Добро само по себе, как таковое, его не интересовало. Все эти кормушки для птиц, скворечники, приюты для бездомных животных, подаяния нищим и сборы пожертвований для малоимущих, нуждающихся в срочной операции за рубежом, равно как и все прочие виды благотворительности, не вызывали у него ничего, кроме терпеливого раздражения. Мир станет тем добрее, чем больше злобной мрази тебе удастся соскрести с его поверхности, – это он знал, как «Отче наш». Он ни секунды не заблуждался по поводу себя самого и даже мысленно не рядился в тогу фальшивой добродетели; он был солдат, он дрался на переднем крае, и его призванием, как у любого солдата, было кровопролитие. Он не брал пленных, потому что сражался в одиночку и не мог позволить себе такой роскоши, как милосердие к подонкам. Ну, и еще потому, что ему нравилось убивать – чего уж там, из песни слова не выкинешь, а гены пальцем не раздавишь.

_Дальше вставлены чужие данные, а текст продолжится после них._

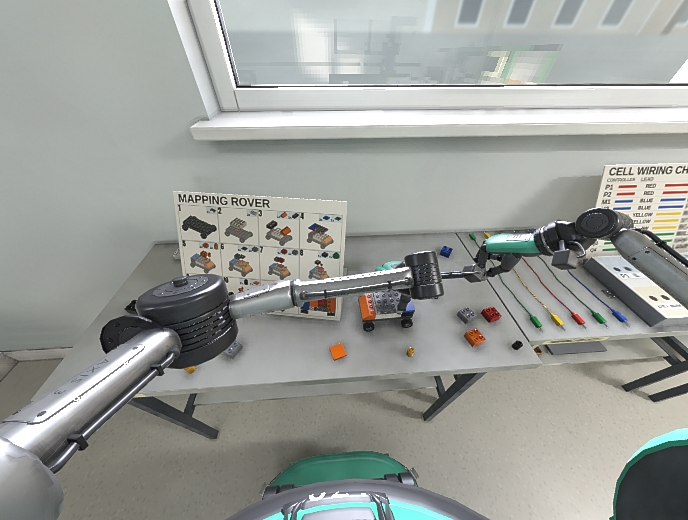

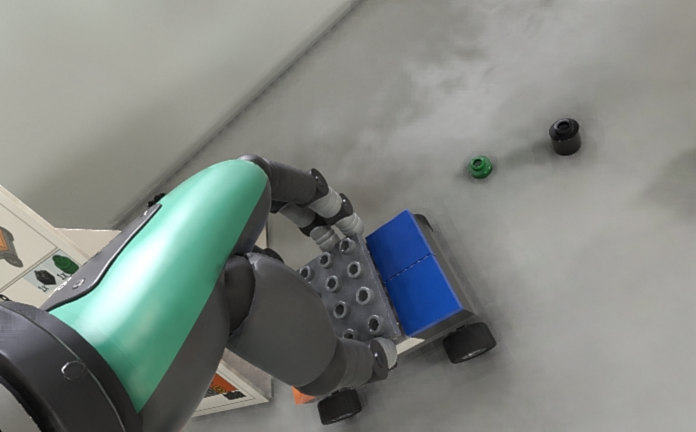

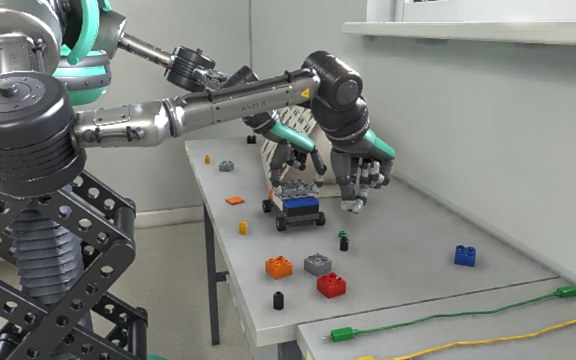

До девятнадцати лет он оставался, если можно так выразиться, девственником. Нет, контактов с женщинами у него тоже не было, но они-то как раз интересовали его в последнюю очередь. Он терпеливо ждал своего часа и, наконец, дождался.
Это случилось в армии, на первом году службы. Сержант-старослужащий, здоровенный, как бык, и такой же тупой облом откуда-то из-под Рязани, довел до самоубийства солдата-первогодка. Как водится, виновник трагедии был известен всем, но следствие буксовало: солдаты держали круговую поруку, поскольку никому не улыбалось превратиться в изгоя, а офицеры медлили выносить сор из избы, не без оснований опасаясь за свои погоны. А потом сержант пропал – просто пропал, и все. Было решено, что он подался в бега, спасаясь от тюрьмы; дезертира объявили в розыск, но он как в воду канул. Позже Зулус не раз гадал, откопал ли кто-нибудь когда-нибудь зарытый в лесочке за забором части снарядный ящик со скрюченным, связанным по рукам и ногам прочным изолированным кабелем скелетом внутри. Он похоронил ублюдка живьем и, хоть это и было чертовски рискованно, почти до утра сидел над безымянной могилой, вслушиваясь в раздающиеся то ли под землей, то ли в его воображении глухие мычащие звуки. Он курил сигарету за сигаретой, держа наготове лопату на случай, если сержант все-таки сумеет выбраться из своей могилы, и наслаждался никогда прежде не испытанным чувством исполненного долга. Оно было сродни чувству сытости – одному из самых приятных чувств, выпадающих на долю солдата срочной службы; позднее Зулус испытывал его неоднократно, но никогда оно не было таким острым, как в тот, самый первый раз.
…Он встрепенулся, осознав, что чуть было не задремал прямо тут, на березовом чурбачке, подперев щеку ладонью, с рюкзаком между ног. Это никуда не годилось, потому что означало частичную потерю самоконтроля. Тряхнув головой и хлопнув себя ладонями по коленям, Зулус энергично поднялся и принялся за работу, которой сегодня было заметно больше, чем обычно.